Figure 3a shows EPA Method 300.1, Chapter 9.4.3, and details the calculation and evaluation of the field or laboratory duplicates. Section 9.4.3.1 defines the calculation for the relative percentage difference (RPD), which can be performed within the software’s reporting tools. Then the RPD limit should be determined, since this depends on the concentration of the analyte relative to its minimum reporting limit (MRL). The calculated RPD for the duplicate injection set is compared to the RPD limit and the evaluation result is reported. To complete the process, a final report can be created, which details the results for each individual section of the EPA Method 300.1 (Figure 4).

Conclusion
The analysis of drinking water in compliance with guidelines such as those set by the US EPA is an important part of environmental analysis, and one which can be greatly simplified through the use of chromatography software. In order to get the full benefit of such software, advanced application expertise is often required to ensure that method development is optimised. There are few online portals offering complete application data and methods, and those that do typically require adaptation to the methods to make them usable in the lab. The AppsLab Library is the only on-line application search engine providing downloadable, ready to run analytical methods, including EPA Method 300.1.   
The combination of AppsLab Library and Chromeleon CDS enables analysts to unite their chromatography software with an extensive repository of applications and eWorkflows, simplifying the path to compliance with regulatory requirements. By using the EPA Method 300.1 eWorkflow, environmental analysis laboratories can make sure that analyses are executed according to all guidelines for the determination of inorganic anions and oxyhalides in drinking water, ensuring compliance.

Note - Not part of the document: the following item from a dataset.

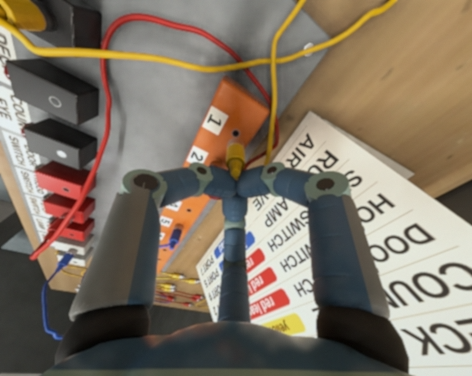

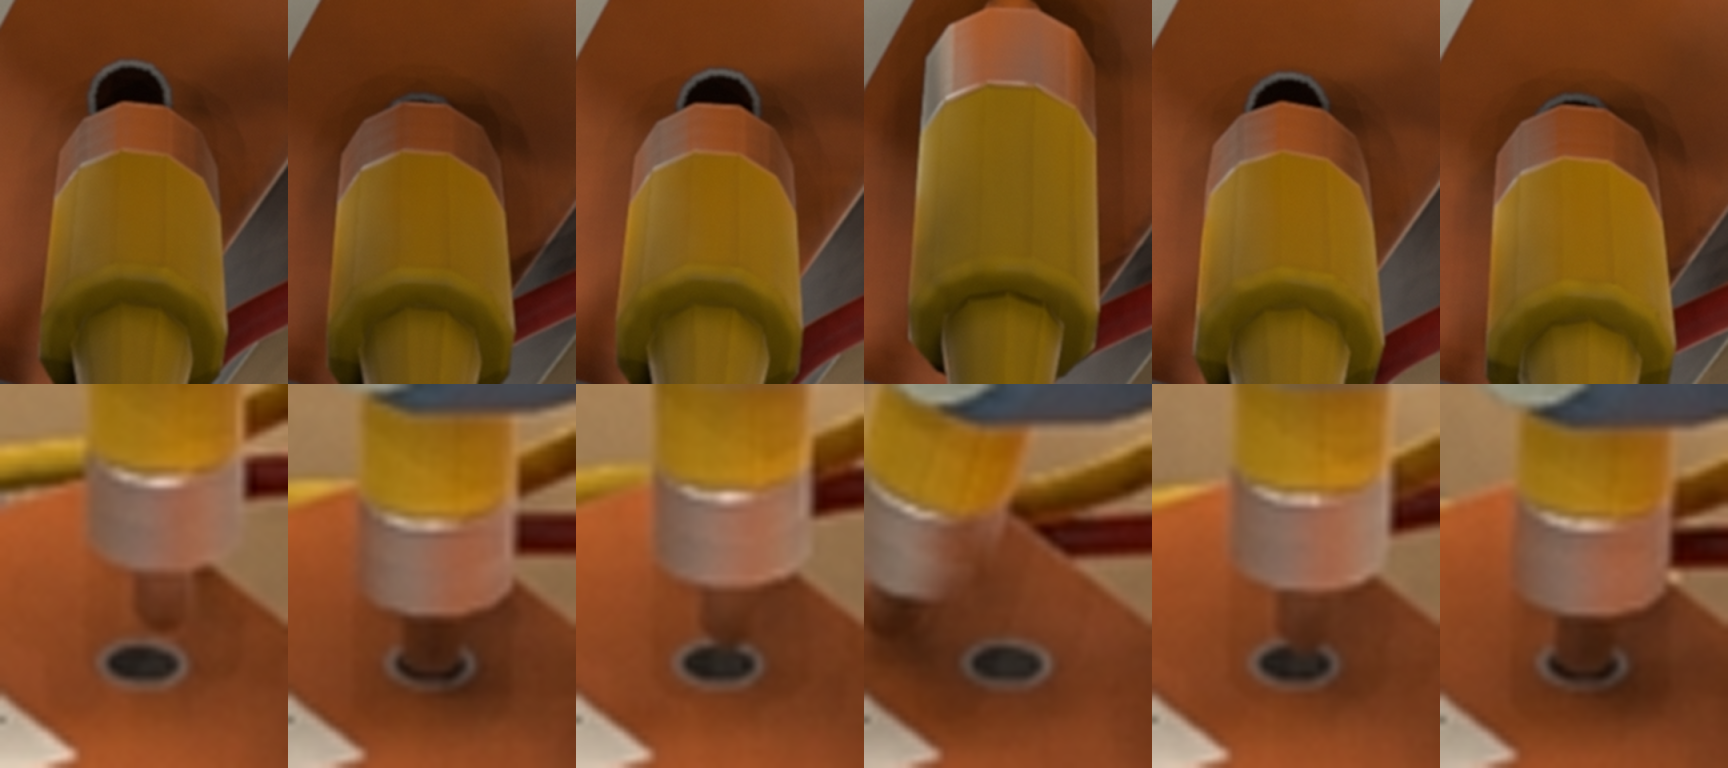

The built-in reporting template provides error-free results without the need to export to an external spreadsheet removing time-consuming and error-prone manual transcriptions.
www.thermoscientific.com/chromeleon
www.thermoscientific.com/appslab
References
1. Method 300.1: Determination of Inorganic Anions in Drinking Water by Ion Chromatography; U.S. Environmental Protection Agency, National Exposure Research Laboratory, Office of Research and Development: Cincinnati, Ohio, 1997. [Online] http://water.epa.gov/scitech/methods/cwa/bioindicators/upload/2007_07_10_methods_method_300_1.pdf (accessed May 19, 2015).
2. Greenberg, A. E.; Clesceri, L. S.; Eaton, A. D., Eds.; Standard Methods for the Examination of Water And Wastewater, 18th ed.; American Public Health Association: Washington, DC, 1992.
3. Standard Test Methods for Anions in Water by Chemically Suppressed Ion Chromatography; American Society for Testing and Materials; West Conshohocken, PA; 1999, D4327-97, Vol. 11.01, 420–427.